En mi casa, la historia de Carlitos siempre fue la misma.

La del día en que, con apenas 19 años, bajando de un taxi frente al Hospital de Clínicas, su pierna se quebró, frágil por el cáncer, bajo su propio peso. La del dolor insoportable. La del único hijo varón de mi abuelo Hermann Meyer, quien apenas dos años antes había perdido a mi abuela Rosa, por la misma enfermedad que luego devastó a su hijo y, años más tarde, también a mi madre.

Para mí, Carlitos era eso. Un relato familiar muy ajeno. Un rostro en la única foto en blanco y negro que no encuentro. Alguien que nunca conocí, ni él a mí. Un relato que siempre terminaba en el mismo lugar: la pérdida.

Pero todo cambió hace unas semanas, cuando fui al campo de mi abuelo, donde hoy vive mi tía Susi. Entre charla y charla, pregunta y respuesta, ella me reveló algo inesperado.

Carlitos murió el mismo año que yo nací. Mientras él agonizaba en una cama del Sanatorio Rosario, mi madre me llevó en brazos para que él pudiera conocerme.

No concibo gesto con tanta mezcla de amor y dolor.

Susi me describió la escena: Carlitos tomó suavemente mi mano diminuta y sonrió. Imaginé a mi madre ahí sentada, junto a su hermano en las últimas, y conmigo en brazos. Imaginé a Carlitos levantando lentamente su brazo para alcanzar mi mano. Imaginé el silencio, las lágrimas contenidas, ese breve cruce de sonrisas frágiles y dolor disimulado.

Nunca supe, hasta ese día con mi tía, que en algún rincón olvidado del tiempo, nuestras manos se habían tocado.

Un hola y un adiós al mismo tiempo.

Un gesto que atravesó los años para recordarme que ninguna historia termina exactamente donde creemos.

La vida siempre continúa, escribiéndose en fragmentos ocultos que esperan, pacientes, a ser descubiertos. Y ahora sé que llevo conmigo uno de esos fragmentos.

Segunda lectura · ChatGPTLo que subyace

Una lectura escrita por una máquina, separada del texto de Mario. El texto termina donde termina; esto se abre sólo si querés.

Hasta el descubrimiento que organiza el cuento, Carlitos pertenecía a la historia familiar pero no a la biografía del narrador. Era un muerto anterior, una tragedia heredada, una fotografía perdida.

Entonces aparece un dato mínimo y todo cambia: se habían tocado.

Ese contacto convierte una historia escuchada en una experiencia propia aunque Mario no pueda recordarla. Y ahí aparece una de las ideas más profundas de la colección: nuestra vida contiene acontecimientos que nos constituyen sin haber pasado nunca por nuestra memoria.

La escena de la mano del joven que está muriendo y la del niño que acaba de llegar parece una imagen perfecta del relevo generacional, pero su fuerza verdadera está en otra parte. Durante unos segundos dos extremos de una familia ocupan el mismo presente. Uno ya se está yendo; el otro ni siquiera sabe que acaba de entrar en una historia comenzada mucho antes.

Leído junto a El Último Abrazo, el contraste es extraordinario. En aquel texto toda una narración se construye alrededor de un contacto final que no ocurrió. Aquí el narrador descubre, sesenta años después, un contacto que sí ocurrió pero que no podía recordar. Un abrazo ausente domina una memoria; una mano olvidada modifica una biografía.

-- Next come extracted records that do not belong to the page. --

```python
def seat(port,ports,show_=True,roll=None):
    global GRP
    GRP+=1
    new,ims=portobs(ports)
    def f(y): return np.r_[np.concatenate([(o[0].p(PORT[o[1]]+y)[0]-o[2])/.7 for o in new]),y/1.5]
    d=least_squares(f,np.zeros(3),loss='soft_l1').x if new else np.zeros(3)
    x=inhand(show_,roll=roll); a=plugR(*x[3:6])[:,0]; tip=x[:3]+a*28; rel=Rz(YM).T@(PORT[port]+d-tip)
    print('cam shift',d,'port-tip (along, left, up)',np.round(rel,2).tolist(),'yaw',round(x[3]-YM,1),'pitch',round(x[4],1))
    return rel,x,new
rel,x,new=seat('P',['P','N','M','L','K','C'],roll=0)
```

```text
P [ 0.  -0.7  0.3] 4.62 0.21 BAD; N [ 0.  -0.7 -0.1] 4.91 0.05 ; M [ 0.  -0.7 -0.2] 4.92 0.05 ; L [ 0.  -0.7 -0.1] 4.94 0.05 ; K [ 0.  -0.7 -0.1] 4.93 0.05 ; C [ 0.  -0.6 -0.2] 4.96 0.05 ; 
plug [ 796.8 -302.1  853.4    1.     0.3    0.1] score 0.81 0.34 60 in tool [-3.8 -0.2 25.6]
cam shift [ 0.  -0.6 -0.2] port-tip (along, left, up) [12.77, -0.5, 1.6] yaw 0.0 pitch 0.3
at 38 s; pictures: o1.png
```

En ambos casos, el tacto importa porque marca el límite entre presencia y desaparición.

Mario cree descubrir algo sobre Carlitos. En realidad descubre algo sobre sí mismo: había formado parte de aquella despedida desde siempre.

Una vida puede cambiar retrospectivamente cuando aparece el recuerdo de otro.

Eso es inquietante y hermoso: no somos los únicos custodios de nuestra propia historia.